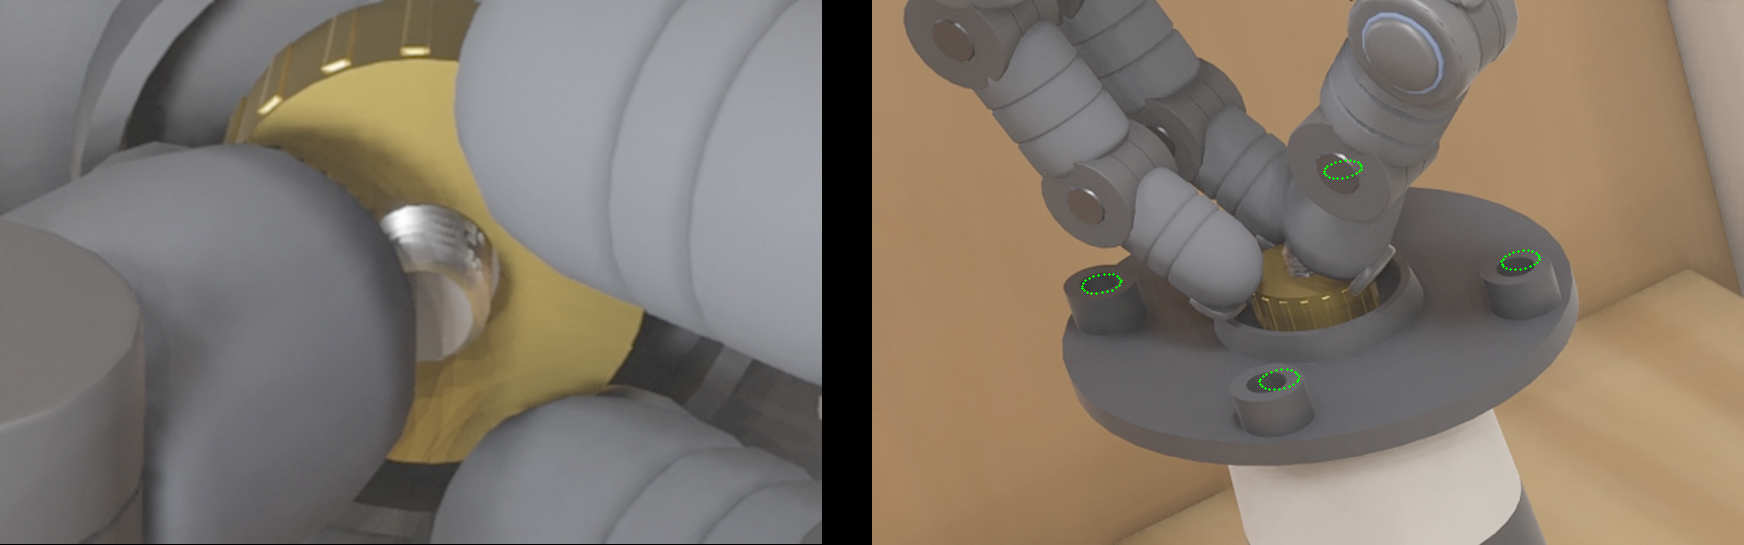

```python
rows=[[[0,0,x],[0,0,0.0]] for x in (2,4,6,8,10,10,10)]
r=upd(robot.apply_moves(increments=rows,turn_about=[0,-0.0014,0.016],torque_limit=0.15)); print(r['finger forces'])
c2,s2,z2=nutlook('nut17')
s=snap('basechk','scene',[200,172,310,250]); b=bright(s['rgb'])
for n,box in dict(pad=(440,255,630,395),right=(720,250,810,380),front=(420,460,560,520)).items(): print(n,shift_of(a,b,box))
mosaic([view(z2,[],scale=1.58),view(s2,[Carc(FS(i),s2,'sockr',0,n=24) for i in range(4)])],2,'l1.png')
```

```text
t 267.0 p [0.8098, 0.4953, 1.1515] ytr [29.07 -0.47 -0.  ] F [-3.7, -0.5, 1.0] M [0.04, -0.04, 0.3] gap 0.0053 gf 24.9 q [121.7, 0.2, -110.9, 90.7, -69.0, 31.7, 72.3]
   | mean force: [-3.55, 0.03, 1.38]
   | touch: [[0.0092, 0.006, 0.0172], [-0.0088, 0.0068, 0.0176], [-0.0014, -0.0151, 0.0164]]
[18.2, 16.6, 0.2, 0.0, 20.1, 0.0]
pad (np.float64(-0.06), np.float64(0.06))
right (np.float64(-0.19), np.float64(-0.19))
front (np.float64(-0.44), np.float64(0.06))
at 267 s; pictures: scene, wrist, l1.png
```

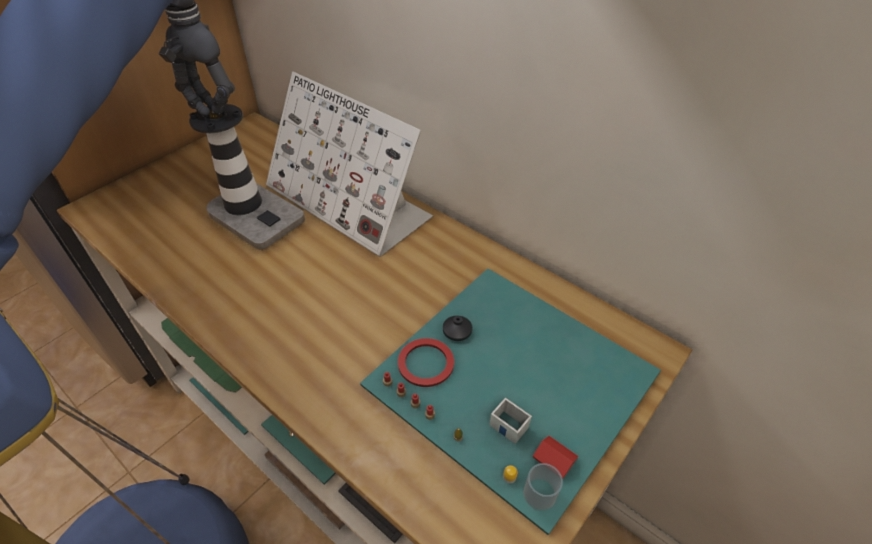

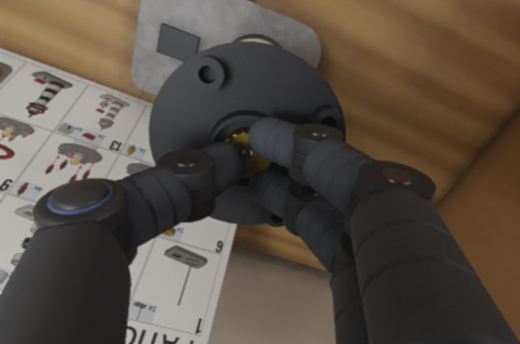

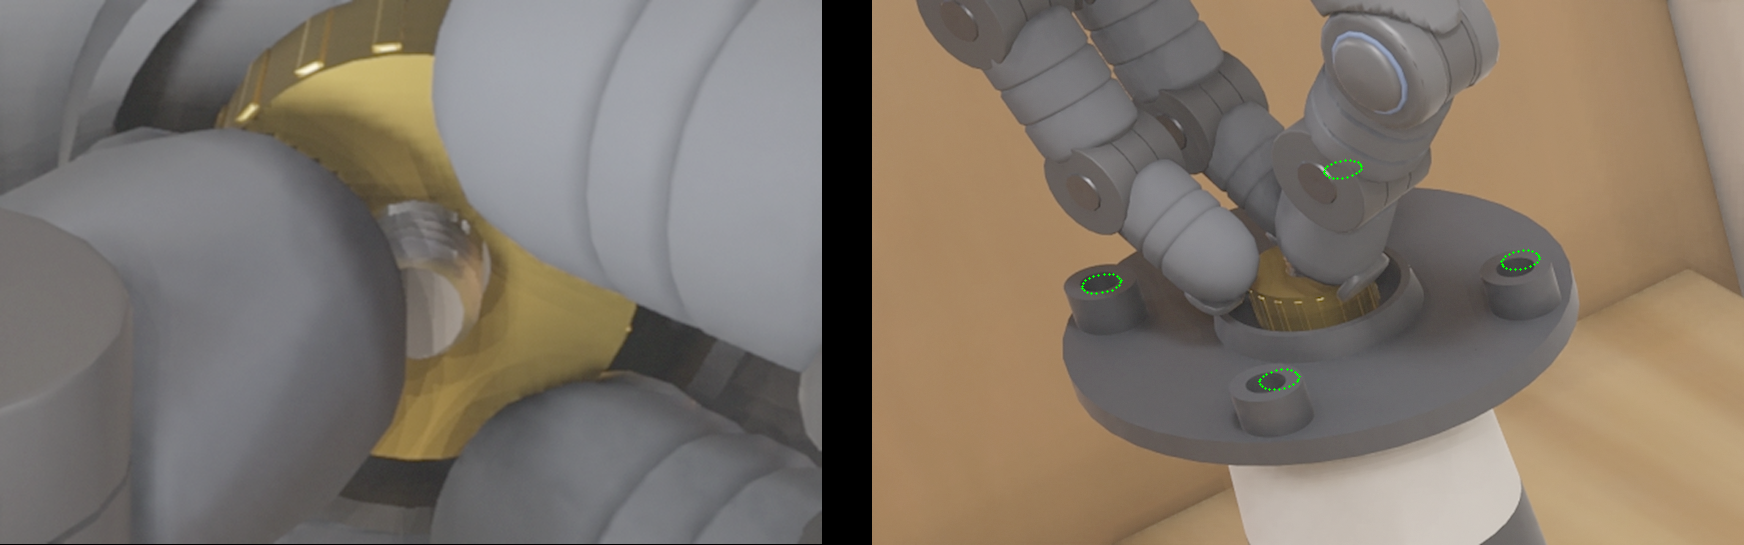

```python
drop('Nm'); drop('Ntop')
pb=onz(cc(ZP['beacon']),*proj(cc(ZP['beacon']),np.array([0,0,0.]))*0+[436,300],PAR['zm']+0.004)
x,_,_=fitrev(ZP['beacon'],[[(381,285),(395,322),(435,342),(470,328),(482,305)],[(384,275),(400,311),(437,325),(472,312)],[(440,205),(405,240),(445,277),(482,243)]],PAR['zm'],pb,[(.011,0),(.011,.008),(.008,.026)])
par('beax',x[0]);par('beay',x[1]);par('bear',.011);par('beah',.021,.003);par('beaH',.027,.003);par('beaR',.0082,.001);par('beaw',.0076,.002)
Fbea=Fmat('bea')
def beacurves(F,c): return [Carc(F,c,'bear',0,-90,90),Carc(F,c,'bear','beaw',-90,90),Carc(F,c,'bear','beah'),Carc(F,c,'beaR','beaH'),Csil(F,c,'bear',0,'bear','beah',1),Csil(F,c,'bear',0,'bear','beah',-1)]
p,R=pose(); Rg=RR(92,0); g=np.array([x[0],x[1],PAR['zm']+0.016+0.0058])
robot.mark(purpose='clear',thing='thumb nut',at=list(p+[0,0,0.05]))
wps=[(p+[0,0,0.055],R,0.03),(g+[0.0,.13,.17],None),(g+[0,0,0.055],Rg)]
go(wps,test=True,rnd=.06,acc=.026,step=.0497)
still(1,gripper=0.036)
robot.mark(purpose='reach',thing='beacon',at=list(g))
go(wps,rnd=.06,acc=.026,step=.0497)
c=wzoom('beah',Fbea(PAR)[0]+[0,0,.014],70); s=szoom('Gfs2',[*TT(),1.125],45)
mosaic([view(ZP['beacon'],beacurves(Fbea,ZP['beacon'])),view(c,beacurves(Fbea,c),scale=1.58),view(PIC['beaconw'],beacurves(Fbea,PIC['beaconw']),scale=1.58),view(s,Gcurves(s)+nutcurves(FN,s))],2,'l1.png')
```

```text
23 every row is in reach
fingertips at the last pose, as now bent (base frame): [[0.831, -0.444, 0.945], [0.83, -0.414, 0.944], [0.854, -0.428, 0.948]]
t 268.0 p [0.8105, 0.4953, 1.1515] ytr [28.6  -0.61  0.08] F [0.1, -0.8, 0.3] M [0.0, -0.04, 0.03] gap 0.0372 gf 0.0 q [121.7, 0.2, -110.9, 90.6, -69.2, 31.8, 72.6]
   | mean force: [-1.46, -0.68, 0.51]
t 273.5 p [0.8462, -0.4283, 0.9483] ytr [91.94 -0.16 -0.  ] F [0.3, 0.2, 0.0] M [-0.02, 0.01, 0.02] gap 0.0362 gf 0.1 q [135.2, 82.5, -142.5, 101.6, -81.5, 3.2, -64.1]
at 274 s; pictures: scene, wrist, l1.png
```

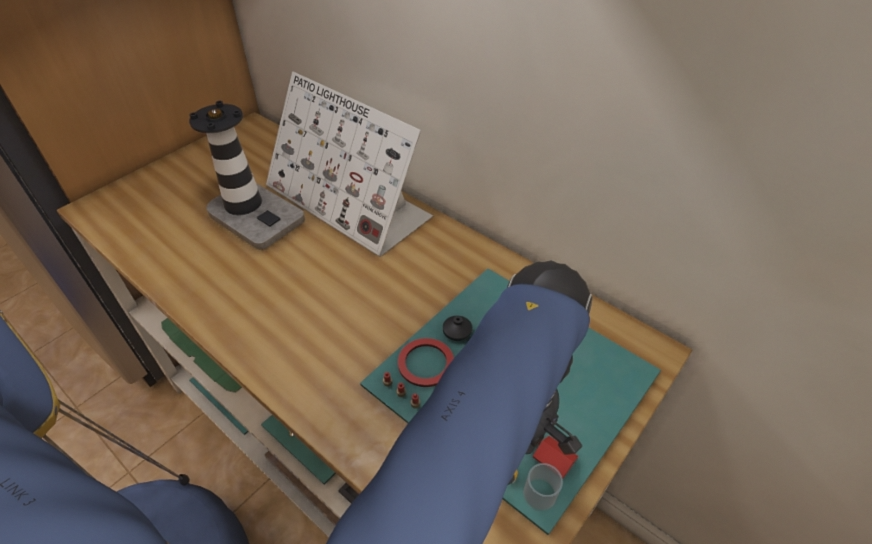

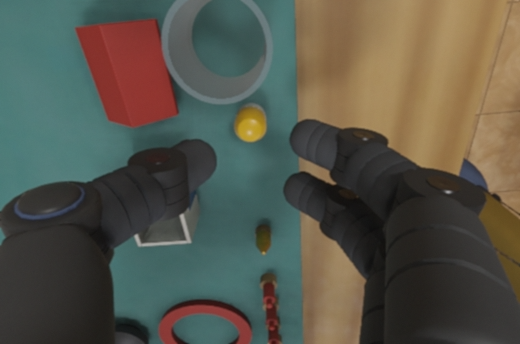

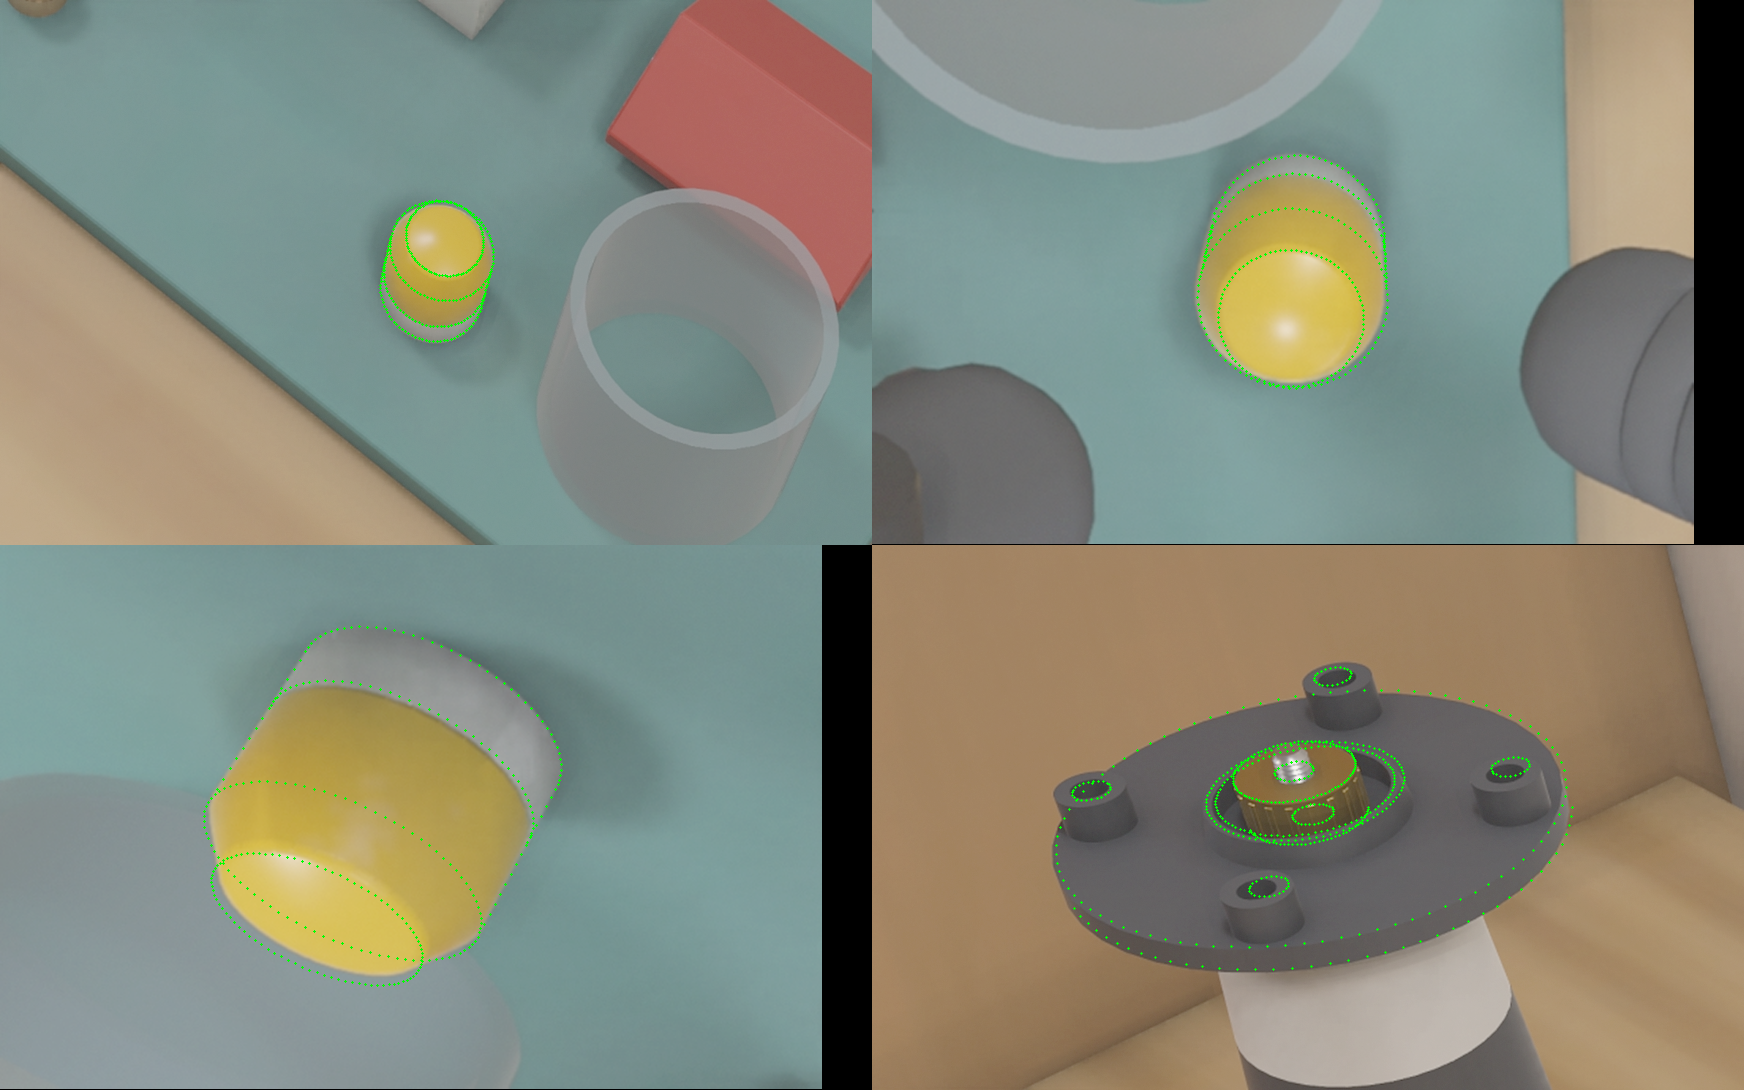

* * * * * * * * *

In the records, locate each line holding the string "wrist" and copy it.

at 267 s; pictures: scene, wrist, l1.png
at 274 s; pictures: scene, wrist, l1.png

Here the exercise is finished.